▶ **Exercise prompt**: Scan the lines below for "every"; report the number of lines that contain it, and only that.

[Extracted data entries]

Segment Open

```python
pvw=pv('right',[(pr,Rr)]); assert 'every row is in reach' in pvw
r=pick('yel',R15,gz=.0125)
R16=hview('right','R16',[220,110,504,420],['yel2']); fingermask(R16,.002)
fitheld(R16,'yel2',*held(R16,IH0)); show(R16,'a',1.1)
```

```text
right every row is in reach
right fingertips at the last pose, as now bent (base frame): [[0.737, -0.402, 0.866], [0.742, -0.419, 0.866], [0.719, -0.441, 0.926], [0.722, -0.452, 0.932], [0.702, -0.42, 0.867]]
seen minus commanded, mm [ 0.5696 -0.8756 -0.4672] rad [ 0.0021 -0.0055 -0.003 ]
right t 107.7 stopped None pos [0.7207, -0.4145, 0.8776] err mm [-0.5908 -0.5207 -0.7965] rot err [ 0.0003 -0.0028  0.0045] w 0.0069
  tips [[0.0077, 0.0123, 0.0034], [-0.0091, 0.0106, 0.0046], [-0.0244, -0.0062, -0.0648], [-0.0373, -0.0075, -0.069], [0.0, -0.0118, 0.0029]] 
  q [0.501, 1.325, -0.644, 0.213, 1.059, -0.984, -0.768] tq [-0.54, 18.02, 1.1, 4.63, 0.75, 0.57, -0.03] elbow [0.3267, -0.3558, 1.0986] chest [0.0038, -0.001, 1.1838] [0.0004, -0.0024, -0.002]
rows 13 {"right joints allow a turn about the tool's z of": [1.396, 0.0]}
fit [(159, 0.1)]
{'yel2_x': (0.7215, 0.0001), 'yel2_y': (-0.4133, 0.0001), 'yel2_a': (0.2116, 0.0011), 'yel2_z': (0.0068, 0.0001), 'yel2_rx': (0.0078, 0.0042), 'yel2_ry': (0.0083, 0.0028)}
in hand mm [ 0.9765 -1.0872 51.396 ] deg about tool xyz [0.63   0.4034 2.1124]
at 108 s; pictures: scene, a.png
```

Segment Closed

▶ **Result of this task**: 2